Hospitals Paying ‘Lip Service’ to Supporting Physician Mobility

The current state of the art in terms of hospitals offering physicians what they need in mobile technology is more like stick figures than da Vinci, according to veteran healthcare IT analyst Gregg Malkary.


The current state of the art in terms of hospitals offering physicians what they need in mobile technology is more like stick figures than da Vinci, according to veteran healthcare IT analyst Gregg Malkary.

"On a scale of 1-10, I'd say we're at a 2 or 3," says Malkary, founder and managing director of Spyglass Consulting Group, about the findings of the firm's latest report on the state of hospital communications, Point of Care Communications for Physicians 2014.

Malkary does not mince words – or maybe feelings, for that matter – when he says hospital IT is paying "lip service" to supporting physicians' mobility requirements. In a little more detail, he says, there is a profound disconnect between what IT execs, burdened by other issues such as federal security regulations, EHR implementation, and the discovery that many of their highest-cost patients need care coordination outside their organizational walls, and physicians, who find what they've been offered in mobility support sorely lacking.

Nobody's accusing hospital IT staffs of standing still, Malkary says; 81 percent of the physicians surveyed said their organizations had implemented BYOD policies. But, with enterprises paying so much attention to the never-ending morass of EHR implementation, the rapid growth of mobile platforms as essential components of coordinated care is not receiving the attention it needs. As an example, he cites the statistic that, while large numbers of hospitals have invested in an integration platform such as Citrix or EHR-native applications such as Epic's Haiku and Canto, these offer dissatisfying user experiences.

"Ten percent of doctors are using their device with Citrix. They say it's such a god awful experience, 'Find me a desktop computer.'" Likewise, he cites Haiku and Canto's limited functionality as a "dislike" factor among physicians.

Nor does the way organizations approach data security on mobile devices garner much agreement between IT executives and physicians: while 41 percent of the physicians surveyed in the report said their organization had implemented a mobile device management solution, the idea that IT could wipe their device clean of their personal data struck a very unpopular chord.

"Hospital IT and the clinical staff absolutely hate each other," he says Perhaps hate is too strong a word, but the report certainly paints a picture of many incompatibilities and discouraging feedback loops: for example, while tight and intuitive EHR-device integration is essential, very few EHR vendors are working seriously on it.

Where to From Here?

There are a couple examples of a way forward, Malkary says. The first is to tackle the issue of nurses' devices. "If we can solve the problem with nursing, which is a more defined and contained problem, we have the same exact platform that can extend itself to the physician community as well," he says.

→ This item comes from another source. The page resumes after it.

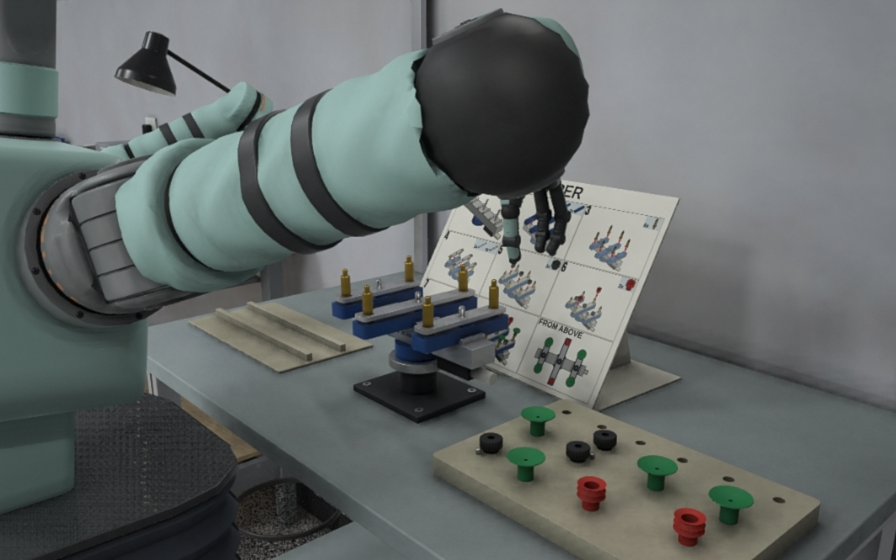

Another possible avenue of innovation in mobility strategy might be taking place in a sort of reverse way from the traditional provider-out way of thinking. The recent rise of platforms that combine coordinated care and engagement freely promotes the use of the patient's mobile device as a vital node, while care team members can remain hooked up via desktops, laptops, tablets. Many of these platforms, such as the recently announced remote diabetes care management partnership between Cerner and remote care startup Livongo, focus on a specific condition. Such specialization, Malkary says, will make mobility support across the relationship easier.

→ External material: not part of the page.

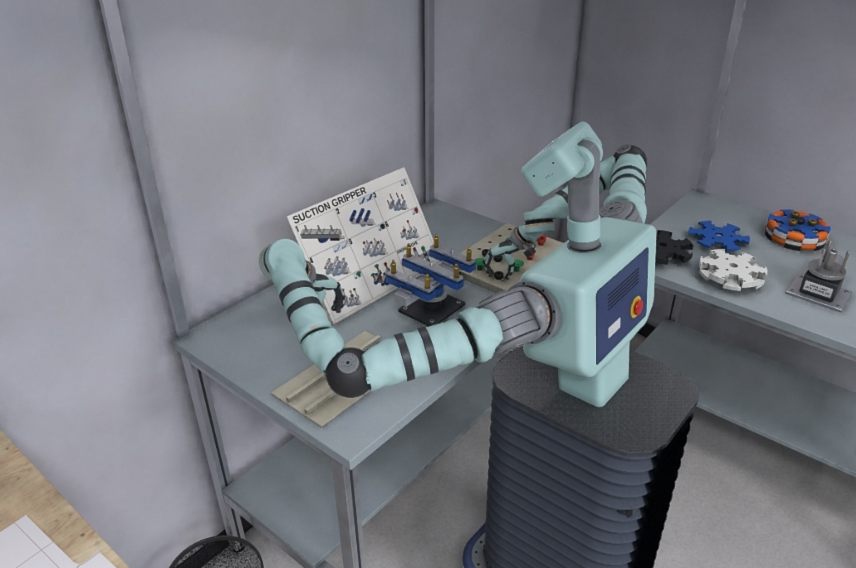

"The way we're going to address mobility is by addressing very specific workflows," he says. "This really bubbles up to the bigger issue of population health and care coordination. For example, diabetes clinics have very well defined workflow processes. Look at cardiac rehab, same thing. It's going to happen in specific workflows where we can address specific requirements. Things start to fall apart when you try to normalize across all care. Let's crawl before we walk.

"What I'm hearing from leading edge organizations is, they are trying to answer how to find a way to leverage the spirit of consumer-oriented tools, and put an enterprise wrapper around it. That's where we need to be."